The inherent unfairness of CBT and the reality of double taxation for unearned income, non-recognition of other countries’ retirement plans, and non-recognition of VAT (19-20% in some countries) are issues that still need to have light shed upon in the mainstream media.
Progress is definitely being made in the mainstream media but we still have a long ways to go until journalists are able to explain the entire situation (nightmare) expats are facing.
@Northernstar
http://nestmann.com/why-have-so-many-americans-considered-expatriation-its-probably-not-what-yo
@Calgary411
Even if you had heard about CBT, you may have believed that if you earned less than a certain amount you wouldn’t have to file. The IRS has done an almost criminal injustice to USP’s for creating a situation for the vast majority where the only portals for information and remedy are through high priced accountants and lawyers. What struggling family will take food out of their kid’s mouths to satisfy the IRS’s requirements to prove they don’t owe a dime in tax? The situation is INSANE.

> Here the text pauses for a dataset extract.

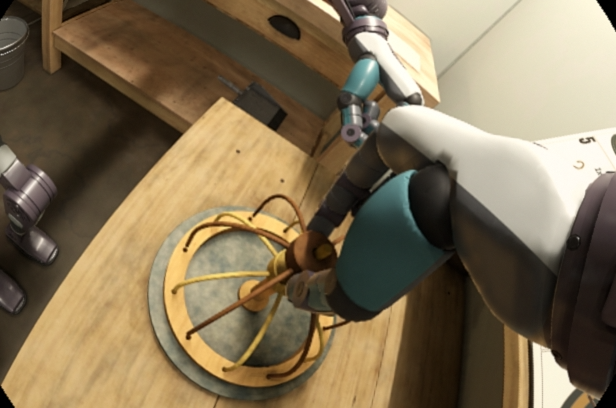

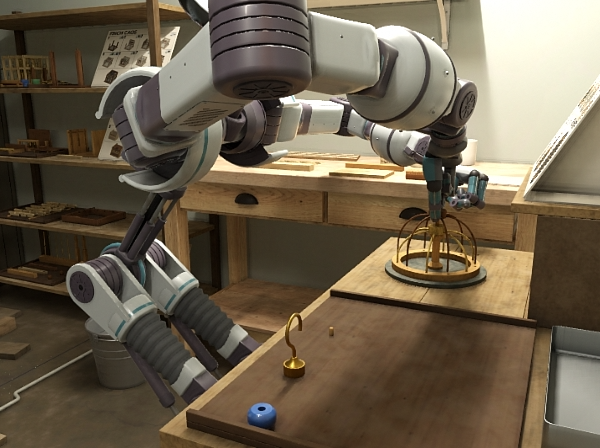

On a lighter note, it’s encouraging to read that there are those within the US who recognize that the issues that affect us negatively also affect them:
http://isaacbrocksociety.ca/2013/09/20/from-us-treasury-myth-vs-fatca/comment-page-8/#comment-585853
Thanks, bubblebustin — and badger. Thanks, Julie L. Kessler. What a good and true read that was! Julie knows; Julie has lived in other countries; Julie is not the typical homelander. The typical homelander should listen to what she says now that she’s back in the US.
@USCitizenAbroad.
Thanks for giving me the website. .
I am forwarding that website to friends. Interesting to see this today as I was just talking to a Canadian (pure one) about this FATCA. She asked me for more IBS cards as she knows of some “American Persons”. She like most everyone thinks this is absolutely crazy and unjust. Keep talking everyone to your friends and strangers about FATCA, we may make many aware
Keep after your MPs and government lawmakers. My friends are awestruck when I tell them that some of the Congress members in the US government want to recognize me as a Traitor and ban me from the USA for not wanting to be an American anymore.